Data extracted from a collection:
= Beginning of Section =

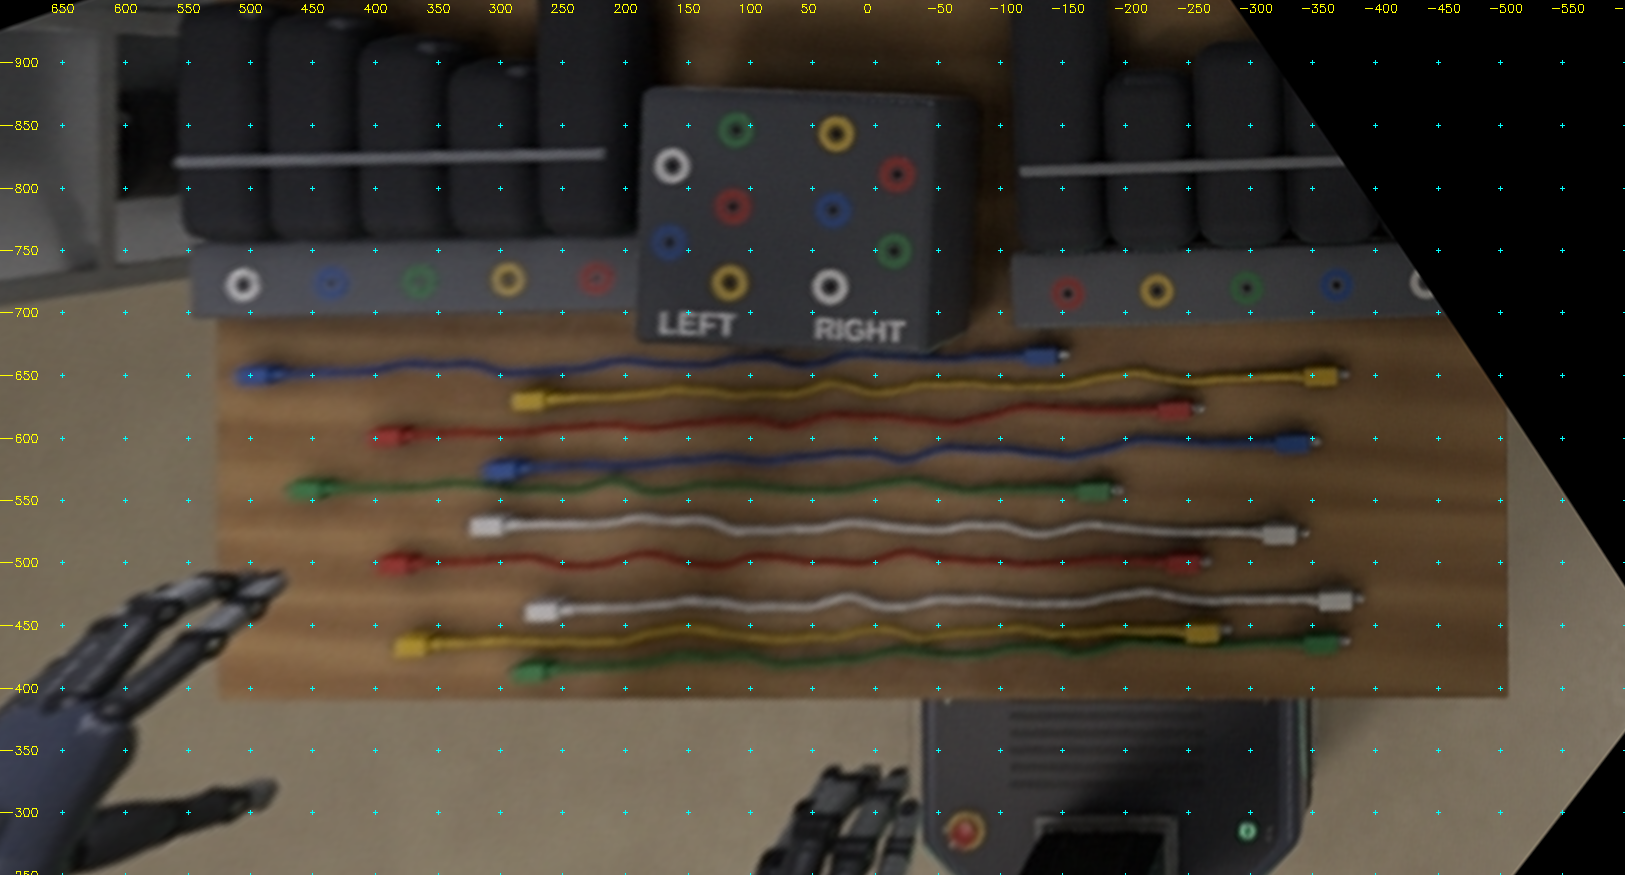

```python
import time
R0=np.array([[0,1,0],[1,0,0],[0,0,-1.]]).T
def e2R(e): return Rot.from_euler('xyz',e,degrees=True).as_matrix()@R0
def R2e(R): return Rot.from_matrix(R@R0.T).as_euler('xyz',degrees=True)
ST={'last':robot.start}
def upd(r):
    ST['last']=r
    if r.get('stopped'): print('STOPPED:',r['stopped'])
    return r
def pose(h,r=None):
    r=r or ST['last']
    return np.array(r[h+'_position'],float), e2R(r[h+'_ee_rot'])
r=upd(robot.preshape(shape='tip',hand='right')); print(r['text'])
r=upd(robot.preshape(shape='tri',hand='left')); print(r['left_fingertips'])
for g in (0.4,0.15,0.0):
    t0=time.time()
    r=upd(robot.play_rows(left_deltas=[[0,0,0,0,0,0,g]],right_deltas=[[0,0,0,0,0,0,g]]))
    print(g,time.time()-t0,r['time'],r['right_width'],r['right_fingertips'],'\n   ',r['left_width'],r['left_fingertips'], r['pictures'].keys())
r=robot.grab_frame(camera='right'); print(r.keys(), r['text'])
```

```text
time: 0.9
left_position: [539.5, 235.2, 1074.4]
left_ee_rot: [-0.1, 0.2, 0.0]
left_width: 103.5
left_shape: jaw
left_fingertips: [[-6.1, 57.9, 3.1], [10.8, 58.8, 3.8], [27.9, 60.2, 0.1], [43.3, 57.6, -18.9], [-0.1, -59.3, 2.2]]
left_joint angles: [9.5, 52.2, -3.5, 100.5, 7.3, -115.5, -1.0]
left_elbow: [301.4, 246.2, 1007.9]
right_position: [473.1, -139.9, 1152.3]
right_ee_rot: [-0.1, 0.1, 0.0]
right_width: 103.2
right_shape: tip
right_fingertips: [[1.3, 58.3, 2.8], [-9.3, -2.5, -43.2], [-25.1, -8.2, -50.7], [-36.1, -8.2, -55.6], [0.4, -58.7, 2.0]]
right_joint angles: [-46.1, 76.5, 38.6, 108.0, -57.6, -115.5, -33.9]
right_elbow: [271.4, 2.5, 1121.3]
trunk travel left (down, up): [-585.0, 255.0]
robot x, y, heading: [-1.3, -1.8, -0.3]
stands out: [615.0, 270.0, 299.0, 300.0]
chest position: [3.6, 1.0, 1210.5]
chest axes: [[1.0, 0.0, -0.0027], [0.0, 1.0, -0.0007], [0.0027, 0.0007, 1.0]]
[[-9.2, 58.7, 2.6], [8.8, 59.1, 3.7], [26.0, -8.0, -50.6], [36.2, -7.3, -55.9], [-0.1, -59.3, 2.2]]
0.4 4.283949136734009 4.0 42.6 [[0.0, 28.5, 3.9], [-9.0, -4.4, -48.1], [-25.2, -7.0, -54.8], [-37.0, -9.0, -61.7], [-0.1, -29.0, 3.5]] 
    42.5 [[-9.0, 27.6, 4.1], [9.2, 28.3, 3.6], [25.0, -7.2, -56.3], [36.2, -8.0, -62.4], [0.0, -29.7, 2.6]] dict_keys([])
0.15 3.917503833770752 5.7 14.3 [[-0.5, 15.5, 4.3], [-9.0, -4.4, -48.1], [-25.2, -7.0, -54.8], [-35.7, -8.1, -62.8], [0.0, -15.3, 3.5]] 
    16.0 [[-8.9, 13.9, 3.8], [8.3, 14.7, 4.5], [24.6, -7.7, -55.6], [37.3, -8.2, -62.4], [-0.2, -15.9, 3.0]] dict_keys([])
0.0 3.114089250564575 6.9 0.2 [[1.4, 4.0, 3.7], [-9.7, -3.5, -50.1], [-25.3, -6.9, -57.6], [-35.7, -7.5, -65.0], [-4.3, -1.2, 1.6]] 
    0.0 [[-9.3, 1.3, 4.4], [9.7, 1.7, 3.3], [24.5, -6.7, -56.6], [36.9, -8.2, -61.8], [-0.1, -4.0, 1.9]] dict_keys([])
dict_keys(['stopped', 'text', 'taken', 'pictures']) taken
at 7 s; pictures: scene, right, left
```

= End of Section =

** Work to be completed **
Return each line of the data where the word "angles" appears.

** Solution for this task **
left_joint angles: [9.5, 52.2, -3.5, 100.5, 7.3, -115.5, -1.0]
right_joint angles: [-46.1, 76.5, 38.6, 108.0, -57.6, -115.5, -33.9]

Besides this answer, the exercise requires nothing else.